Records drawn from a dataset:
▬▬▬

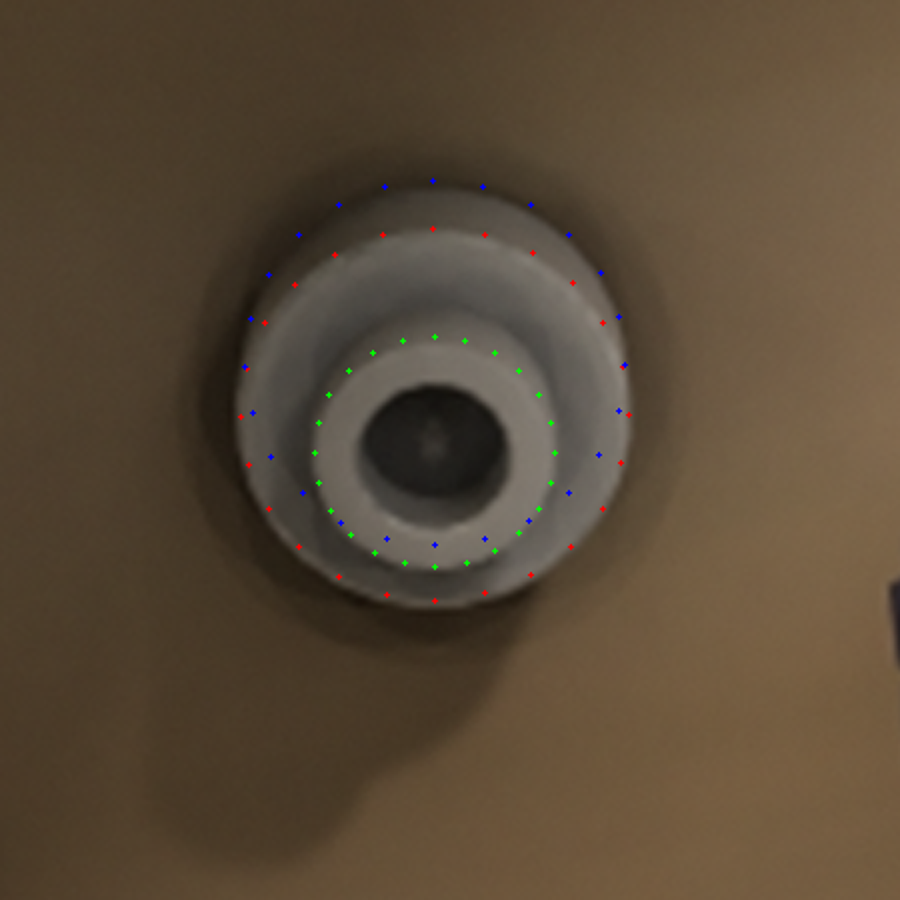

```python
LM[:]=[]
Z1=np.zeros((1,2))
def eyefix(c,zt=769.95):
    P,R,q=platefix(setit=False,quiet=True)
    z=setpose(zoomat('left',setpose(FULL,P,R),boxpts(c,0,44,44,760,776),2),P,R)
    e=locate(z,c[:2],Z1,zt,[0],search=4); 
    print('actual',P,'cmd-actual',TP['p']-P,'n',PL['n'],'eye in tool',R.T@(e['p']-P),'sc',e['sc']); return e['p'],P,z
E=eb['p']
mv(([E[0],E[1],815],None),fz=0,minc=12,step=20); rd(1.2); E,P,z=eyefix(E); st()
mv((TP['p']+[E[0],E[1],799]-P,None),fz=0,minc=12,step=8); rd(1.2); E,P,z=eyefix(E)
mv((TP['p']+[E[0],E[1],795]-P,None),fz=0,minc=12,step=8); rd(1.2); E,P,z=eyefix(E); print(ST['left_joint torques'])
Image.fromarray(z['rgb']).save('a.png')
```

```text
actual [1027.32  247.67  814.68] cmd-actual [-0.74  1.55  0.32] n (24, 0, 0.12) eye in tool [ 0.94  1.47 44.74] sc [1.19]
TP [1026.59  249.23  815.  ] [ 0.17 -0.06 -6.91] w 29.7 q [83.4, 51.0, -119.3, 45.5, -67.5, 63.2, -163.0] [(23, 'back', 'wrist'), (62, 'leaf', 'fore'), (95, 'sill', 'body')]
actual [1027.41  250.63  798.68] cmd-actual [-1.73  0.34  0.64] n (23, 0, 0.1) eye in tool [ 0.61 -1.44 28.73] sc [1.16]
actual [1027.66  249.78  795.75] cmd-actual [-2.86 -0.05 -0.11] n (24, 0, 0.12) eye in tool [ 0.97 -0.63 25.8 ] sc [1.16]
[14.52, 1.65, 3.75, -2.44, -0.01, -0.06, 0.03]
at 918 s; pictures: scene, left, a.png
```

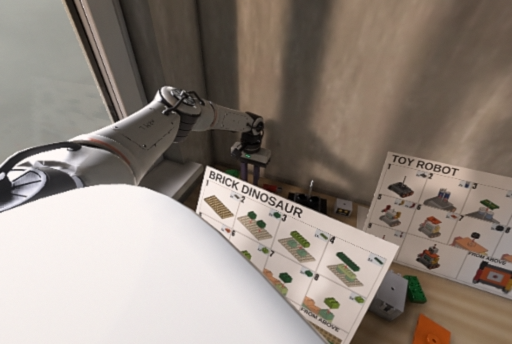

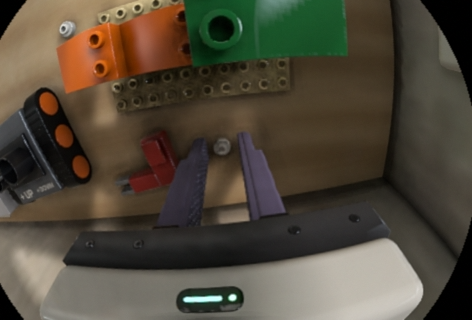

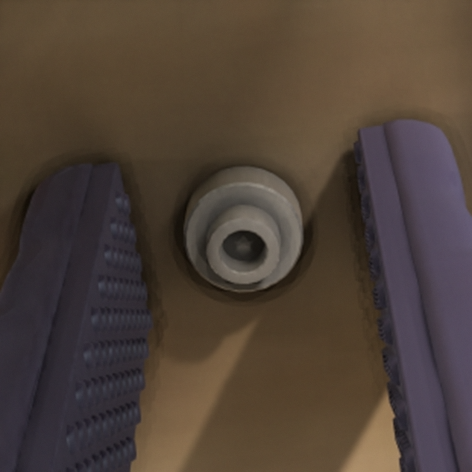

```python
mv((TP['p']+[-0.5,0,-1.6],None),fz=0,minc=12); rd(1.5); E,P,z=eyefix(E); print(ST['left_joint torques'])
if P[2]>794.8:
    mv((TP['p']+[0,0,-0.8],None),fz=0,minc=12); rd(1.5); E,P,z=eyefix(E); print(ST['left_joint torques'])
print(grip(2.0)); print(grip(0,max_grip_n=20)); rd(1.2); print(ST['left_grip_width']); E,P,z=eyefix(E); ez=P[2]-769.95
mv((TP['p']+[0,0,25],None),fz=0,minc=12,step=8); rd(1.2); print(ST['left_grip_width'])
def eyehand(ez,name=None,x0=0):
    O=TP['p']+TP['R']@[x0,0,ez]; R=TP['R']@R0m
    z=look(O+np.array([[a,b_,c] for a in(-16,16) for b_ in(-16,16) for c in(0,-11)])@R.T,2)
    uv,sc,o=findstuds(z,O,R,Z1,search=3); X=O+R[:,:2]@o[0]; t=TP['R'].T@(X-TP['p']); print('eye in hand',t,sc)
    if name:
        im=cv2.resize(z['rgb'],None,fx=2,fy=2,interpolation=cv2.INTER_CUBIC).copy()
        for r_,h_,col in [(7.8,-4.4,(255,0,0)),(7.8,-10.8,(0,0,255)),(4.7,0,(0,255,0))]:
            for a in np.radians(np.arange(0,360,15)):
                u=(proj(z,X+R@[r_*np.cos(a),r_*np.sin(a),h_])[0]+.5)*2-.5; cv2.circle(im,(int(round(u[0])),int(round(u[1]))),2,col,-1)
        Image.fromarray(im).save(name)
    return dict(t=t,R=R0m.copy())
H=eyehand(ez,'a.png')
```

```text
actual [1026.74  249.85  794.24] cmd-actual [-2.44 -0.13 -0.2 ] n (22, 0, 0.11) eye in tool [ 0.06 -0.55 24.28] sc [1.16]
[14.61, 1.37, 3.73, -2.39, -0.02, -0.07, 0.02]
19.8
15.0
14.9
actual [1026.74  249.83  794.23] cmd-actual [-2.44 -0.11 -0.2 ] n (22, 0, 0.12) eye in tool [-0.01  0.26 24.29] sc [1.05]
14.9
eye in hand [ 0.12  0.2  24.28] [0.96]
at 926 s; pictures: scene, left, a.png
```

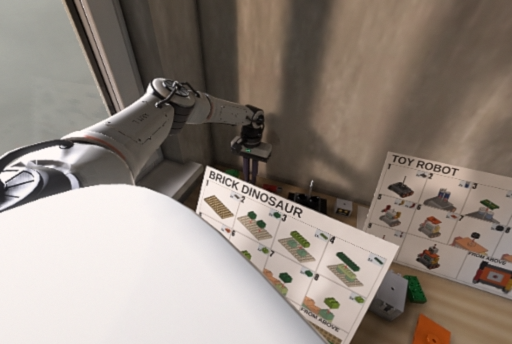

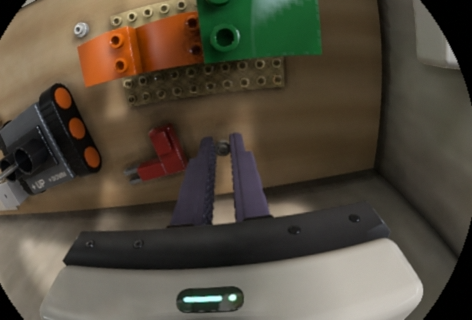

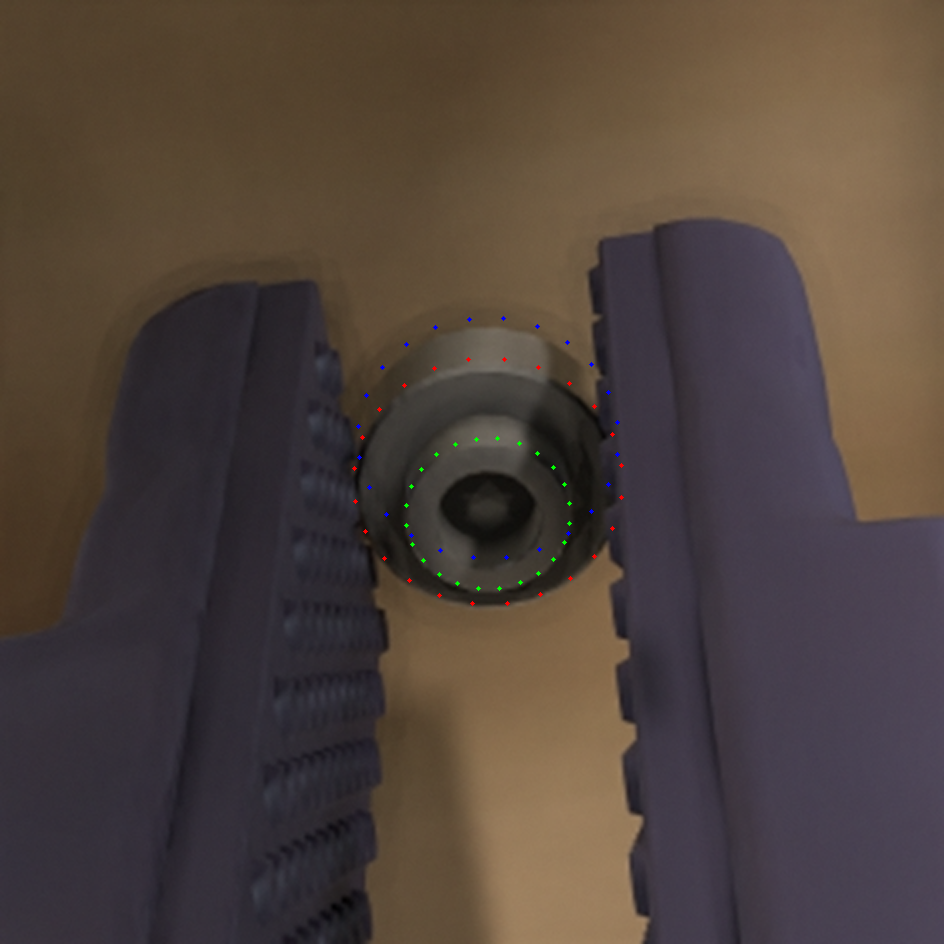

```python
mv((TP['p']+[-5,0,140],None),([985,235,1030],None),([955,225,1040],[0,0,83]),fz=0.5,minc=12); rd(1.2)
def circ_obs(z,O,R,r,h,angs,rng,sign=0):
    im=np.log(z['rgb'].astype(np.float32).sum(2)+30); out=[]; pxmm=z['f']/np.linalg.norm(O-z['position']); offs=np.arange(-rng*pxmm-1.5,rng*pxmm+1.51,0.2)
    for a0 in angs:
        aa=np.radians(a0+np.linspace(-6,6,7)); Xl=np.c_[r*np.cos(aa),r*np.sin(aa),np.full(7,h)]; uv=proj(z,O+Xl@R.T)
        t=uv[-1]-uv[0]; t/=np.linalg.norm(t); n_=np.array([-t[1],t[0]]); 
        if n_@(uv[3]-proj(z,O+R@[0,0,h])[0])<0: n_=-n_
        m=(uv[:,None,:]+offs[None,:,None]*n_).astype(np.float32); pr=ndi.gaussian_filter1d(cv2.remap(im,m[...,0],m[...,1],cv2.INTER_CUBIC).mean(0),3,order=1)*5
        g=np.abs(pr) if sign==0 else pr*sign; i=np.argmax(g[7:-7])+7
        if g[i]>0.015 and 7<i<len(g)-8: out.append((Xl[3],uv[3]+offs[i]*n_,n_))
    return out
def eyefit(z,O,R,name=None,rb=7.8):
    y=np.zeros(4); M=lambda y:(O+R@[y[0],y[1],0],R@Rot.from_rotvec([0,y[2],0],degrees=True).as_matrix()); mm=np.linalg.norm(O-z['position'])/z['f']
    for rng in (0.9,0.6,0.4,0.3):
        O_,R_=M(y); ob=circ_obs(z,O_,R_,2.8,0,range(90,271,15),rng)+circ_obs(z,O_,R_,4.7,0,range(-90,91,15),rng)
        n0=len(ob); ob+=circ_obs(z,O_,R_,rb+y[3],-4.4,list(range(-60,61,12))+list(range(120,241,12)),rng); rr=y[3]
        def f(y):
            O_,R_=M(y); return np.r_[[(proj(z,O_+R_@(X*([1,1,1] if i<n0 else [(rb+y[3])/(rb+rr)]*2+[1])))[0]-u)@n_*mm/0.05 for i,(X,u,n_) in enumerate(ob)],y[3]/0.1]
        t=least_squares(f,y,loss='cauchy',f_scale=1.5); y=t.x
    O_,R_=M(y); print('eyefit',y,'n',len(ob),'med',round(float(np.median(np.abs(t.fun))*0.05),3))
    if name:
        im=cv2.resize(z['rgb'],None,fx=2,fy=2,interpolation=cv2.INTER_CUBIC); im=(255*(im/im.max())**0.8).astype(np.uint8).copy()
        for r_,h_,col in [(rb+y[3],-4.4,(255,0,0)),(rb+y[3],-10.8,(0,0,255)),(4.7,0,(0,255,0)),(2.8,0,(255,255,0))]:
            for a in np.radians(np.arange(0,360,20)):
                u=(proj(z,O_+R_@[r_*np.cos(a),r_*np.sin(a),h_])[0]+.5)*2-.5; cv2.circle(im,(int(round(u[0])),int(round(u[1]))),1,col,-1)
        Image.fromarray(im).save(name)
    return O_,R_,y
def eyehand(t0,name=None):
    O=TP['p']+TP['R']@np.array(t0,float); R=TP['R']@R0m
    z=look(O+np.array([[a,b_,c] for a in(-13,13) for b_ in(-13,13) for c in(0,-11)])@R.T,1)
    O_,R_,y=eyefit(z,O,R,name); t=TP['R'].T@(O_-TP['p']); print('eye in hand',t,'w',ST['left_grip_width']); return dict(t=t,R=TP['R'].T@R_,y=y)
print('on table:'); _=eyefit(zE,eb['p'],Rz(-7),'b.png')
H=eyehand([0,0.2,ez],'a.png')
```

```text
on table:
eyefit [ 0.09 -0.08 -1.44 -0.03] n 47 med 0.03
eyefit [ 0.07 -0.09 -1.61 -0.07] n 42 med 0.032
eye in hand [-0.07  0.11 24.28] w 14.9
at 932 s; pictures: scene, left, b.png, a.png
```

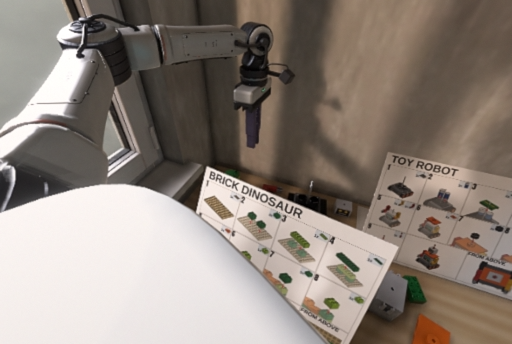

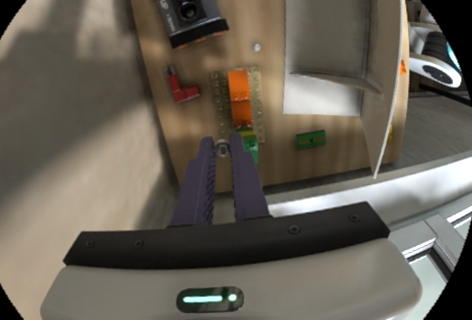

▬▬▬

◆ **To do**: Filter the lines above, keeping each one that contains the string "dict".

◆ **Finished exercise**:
    return dict(t=t,R=R0m.copy())
    O_,R_,y=eyefit(z,O,R,name); t=TP['R'].T@(O_-TP['p']); print('eye in hand',t,'w',ST['left_grip_width']); return dict(t=t,R=TP['R'].T@R_,y=y)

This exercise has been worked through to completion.